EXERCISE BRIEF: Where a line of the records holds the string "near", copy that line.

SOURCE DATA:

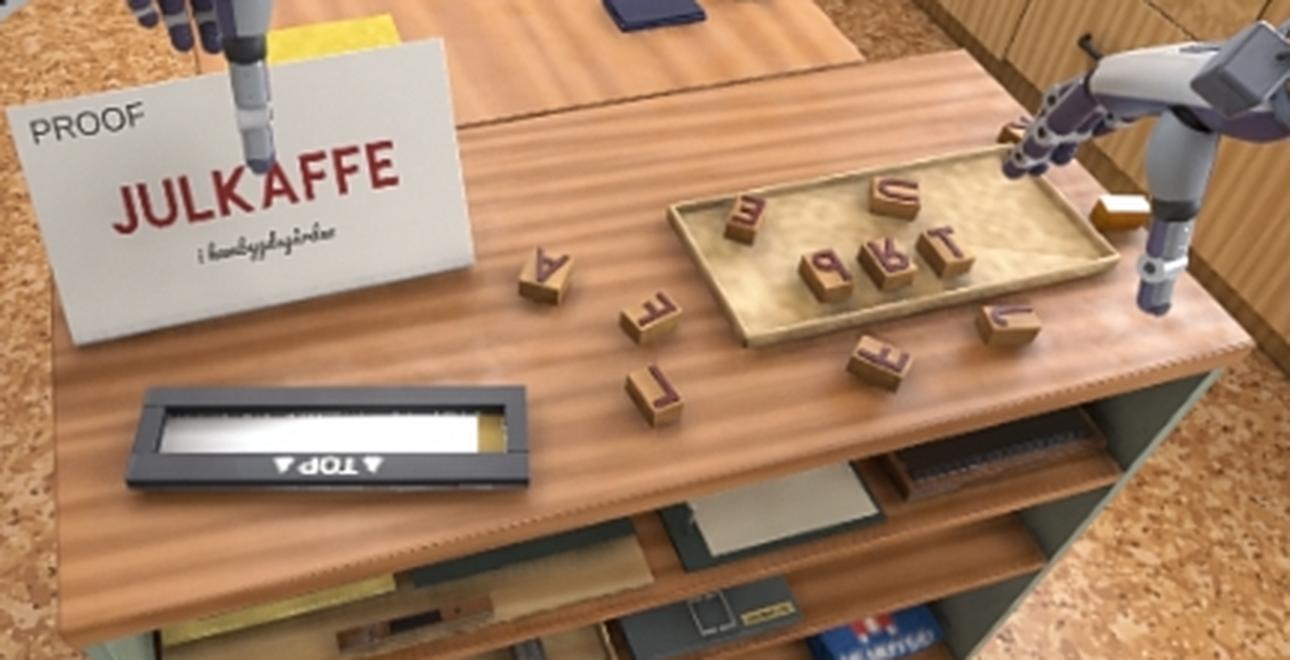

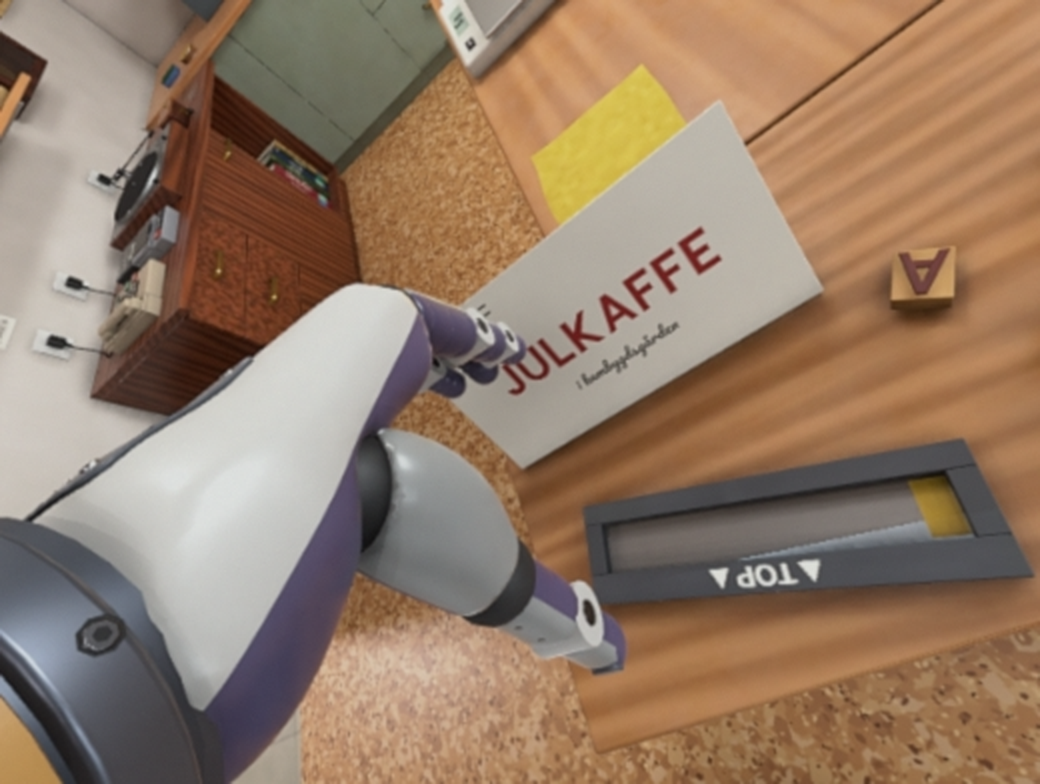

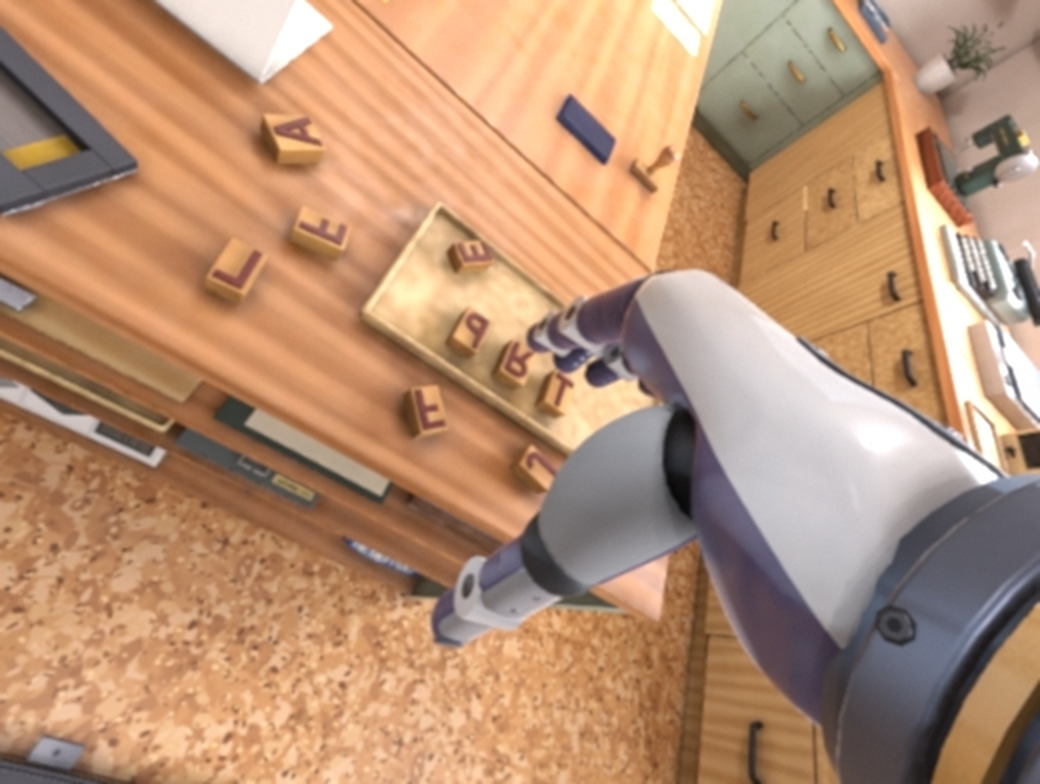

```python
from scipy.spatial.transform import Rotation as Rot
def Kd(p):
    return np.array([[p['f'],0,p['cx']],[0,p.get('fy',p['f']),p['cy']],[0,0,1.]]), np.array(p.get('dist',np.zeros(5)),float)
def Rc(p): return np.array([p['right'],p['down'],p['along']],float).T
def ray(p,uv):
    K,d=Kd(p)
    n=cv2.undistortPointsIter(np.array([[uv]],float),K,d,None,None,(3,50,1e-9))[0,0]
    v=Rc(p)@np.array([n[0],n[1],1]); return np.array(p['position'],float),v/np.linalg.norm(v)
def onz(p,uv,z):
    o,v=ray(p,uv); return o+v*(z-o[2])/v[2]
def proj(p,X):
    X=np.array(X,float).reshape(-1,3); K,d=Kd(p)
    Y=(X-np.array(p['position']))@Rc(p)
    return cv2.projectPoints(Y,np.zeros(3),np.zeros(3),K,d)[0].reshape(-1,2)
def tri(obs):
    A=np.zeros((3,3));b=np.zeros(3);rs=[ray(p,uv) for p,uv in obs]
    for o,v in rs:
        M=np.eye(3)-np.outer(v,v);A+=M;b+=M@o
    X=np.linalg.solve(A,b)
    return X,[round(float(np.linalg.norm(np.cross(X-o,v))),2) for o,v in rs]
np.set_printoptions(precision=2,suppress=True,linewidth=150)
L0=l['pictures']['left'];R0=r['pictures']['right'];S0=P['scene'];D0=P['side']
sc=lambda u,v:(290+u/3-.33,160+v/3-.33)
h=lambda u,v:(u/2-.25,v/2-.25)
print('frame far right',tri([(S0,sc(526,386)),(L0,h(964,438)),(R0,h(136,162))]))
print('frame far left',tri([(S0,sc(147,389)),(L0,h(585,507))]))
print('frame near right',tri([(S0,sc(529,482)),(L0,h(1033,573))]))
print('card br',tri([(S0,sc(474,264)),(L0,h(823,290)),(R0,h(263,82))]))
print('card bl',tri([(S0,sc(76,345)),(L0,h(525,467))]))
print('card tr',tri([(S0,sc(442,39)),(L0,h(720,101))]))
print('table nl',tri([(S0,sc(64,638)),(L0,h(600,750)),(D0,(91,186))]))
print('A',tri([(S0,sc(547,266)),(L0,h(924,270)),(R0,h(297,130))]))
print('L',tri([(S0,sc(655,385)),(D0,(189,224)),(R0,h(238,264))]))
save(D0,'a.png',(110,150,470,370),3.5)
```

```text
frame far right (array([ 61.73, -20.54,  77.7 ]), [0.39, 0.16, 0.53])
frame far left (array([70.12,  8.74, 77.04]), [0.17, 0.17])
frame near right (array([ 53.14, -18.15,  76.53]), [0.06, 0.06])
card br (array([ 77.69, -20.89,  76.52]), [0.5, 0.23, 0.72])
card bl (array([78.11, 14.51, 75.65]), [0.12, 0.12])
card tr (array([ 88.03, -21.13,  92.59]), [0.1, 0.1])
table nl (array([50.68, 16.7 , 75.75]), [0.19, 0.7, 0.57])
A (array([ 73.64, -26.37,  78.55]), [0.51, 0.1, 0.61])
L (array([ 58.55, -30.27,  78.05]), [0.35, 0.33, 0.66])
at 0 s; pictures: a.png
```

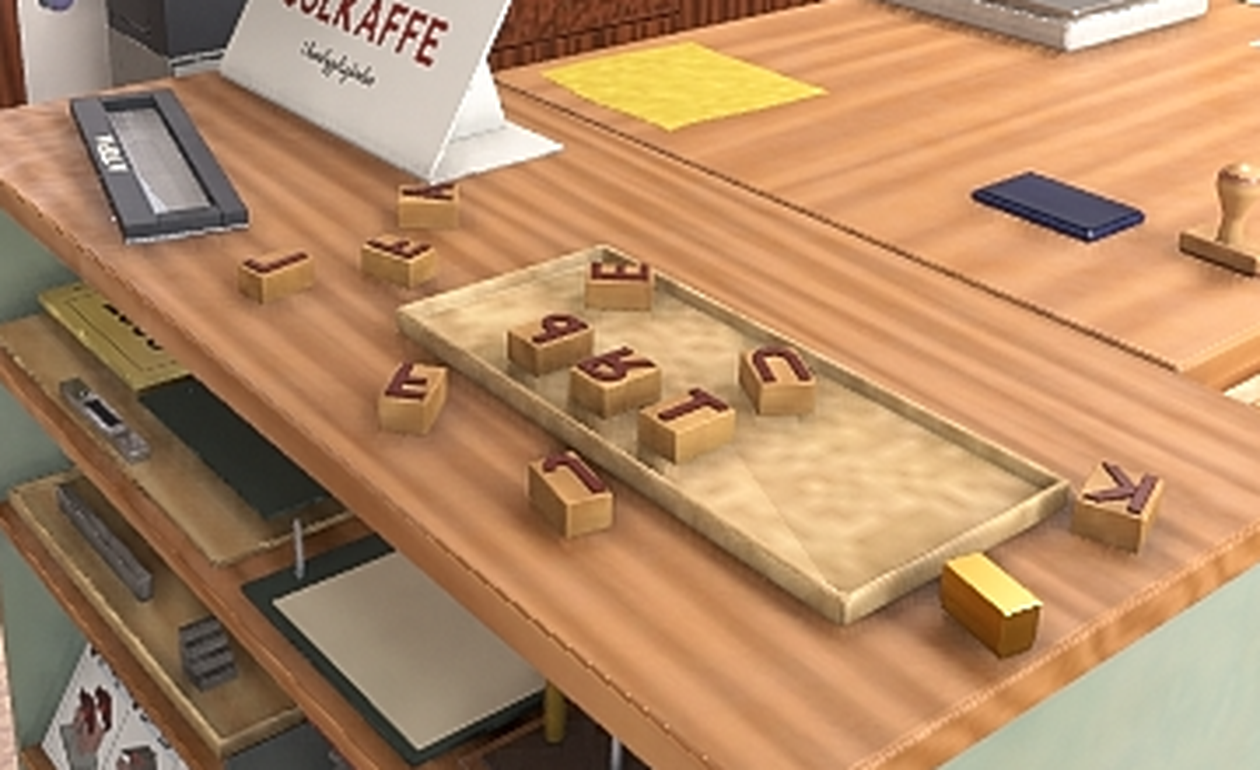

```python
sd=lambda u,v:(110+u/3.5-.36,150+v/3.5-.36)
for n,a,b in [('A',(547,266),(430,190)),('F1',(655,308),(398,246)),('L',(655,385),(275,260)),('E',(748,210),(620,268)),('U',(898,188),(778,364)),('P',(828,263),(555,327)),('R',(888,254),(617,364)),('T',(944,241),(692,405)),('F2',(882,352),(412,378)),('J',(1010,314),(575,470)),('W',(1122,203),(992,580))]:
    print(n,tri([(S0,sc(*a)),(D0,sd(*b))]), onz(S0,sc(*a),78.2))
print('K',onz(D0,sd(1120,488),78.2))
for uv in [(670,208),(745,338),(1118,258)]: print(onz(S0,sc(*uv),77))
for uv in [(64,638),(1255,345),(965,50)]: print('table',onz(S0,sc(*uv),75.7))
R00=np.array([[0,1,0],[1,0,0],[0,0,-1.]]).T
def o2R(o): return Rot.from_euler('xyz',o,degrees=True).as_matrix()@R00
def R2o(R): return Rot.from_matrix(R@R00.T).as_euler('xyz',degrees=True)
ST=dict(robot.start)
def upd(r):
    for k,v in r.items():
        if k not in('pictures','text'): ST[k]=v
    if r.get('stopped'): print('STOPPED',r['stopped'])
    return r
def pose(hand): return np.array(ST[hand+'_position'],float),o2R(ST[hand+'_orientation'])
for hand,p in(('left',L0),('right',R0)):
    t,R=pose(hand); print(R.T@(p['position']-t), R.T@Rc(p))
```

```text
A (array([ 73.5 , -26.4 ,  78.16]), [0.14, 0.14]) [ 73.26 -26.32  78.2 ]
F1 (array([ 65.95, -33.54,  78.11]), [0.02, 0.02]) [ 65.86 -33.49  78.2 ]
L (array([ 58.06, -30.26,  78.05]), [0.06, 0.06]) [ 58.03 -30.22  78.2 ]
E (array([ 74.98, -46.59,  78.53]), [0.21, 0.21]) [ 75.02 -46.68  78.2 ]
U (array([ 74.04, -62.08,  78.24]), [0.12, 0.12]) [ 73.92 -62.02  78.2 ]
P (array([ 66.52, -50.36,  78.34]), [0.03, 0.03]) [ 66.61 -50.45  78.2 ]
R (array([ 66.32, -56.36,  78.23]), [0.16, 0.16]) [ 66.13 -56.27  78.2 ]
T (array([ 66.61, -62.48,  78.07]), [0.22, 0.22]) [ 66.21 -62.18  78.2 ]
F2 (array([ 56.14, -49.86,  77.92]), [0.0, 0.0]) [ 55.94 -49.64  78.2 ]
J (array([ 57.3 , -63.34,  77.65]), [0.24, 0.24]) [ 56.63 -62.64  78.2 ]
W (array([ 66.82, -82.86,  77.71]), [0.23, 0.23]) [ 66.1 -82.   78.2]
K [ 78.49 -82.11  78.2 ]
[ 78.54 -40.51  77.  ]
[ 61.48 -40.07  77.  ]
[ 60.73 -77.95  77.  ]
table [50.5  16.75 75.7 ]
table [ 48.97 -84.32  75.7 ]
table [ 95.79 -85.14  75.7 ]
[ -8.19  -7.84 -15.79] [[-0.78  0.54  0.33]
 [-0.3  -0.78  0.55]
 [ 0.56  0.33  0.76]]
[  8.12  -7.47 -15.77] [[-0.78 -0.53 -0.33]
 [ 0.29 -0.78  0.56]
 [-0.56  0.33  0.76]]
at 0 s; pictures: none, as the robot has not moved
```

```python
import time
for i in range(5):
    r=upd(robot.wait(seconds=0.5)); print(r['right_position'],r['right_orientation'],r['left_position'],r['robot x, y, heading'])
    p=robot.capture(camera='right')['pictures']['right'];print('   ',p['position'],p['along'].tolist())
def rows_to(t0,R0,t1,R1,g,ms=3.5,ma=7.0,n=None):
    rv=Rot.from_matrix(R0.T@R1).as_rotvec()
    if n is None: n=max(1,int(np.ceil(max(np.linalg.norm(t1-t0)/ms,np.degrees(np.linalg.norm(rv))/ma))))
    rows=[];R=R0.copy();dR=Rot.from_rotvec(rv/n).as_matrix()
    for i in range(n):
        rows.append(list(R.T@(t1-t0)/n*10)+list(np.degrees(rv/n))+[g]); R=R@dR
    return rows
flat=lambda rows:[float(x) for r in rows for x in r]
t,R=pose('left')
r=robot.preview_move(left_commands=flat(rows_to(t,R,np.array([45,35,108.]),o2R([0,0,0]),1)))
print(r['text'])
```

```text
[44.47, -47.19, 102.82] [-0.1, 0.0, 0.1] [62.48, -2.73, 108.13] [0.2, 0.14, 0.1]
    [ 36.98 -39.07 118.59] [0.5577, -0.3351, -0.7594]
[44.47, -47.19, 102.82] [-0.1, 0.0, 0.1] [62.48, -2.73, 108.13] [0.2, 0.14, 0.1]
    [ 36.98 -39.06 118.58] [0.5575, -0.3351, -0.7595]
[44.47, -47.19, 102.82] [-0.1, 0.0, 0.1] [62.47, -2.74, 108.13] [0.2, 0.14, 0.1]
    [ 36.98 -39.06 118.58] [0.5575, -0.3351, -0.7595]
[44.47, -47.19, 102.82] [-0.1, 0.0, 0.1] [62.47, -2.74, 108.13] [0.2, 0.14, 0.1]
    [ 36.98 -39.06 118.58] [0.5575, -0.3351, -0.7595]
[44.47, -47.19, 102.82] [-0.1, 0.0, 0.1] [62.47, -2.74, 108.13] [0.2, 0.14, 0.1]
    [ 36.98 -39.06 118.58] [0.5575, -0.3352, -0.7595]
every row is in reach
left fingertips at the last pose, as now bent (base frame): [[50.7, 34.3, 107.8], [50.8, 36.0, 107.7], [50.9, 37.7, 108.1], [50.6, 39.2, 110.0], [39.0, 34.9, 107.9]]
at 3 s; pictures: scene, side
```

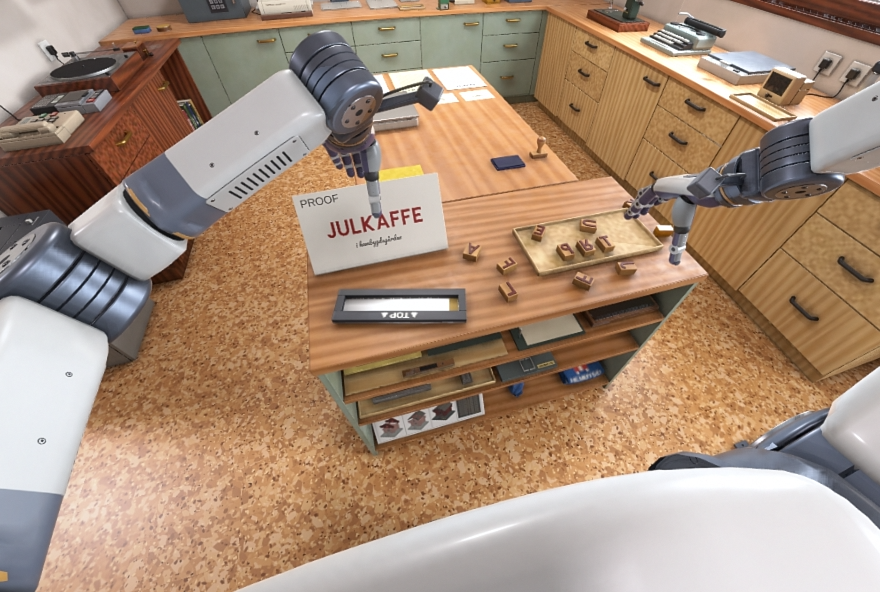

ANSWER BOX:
print('frame near right',tri([(S0,sc(529,482)),(L0,h(1033,573))]))
frame near right (array([ 53.14, -18.15,  76.53]), [0.06, 0.06])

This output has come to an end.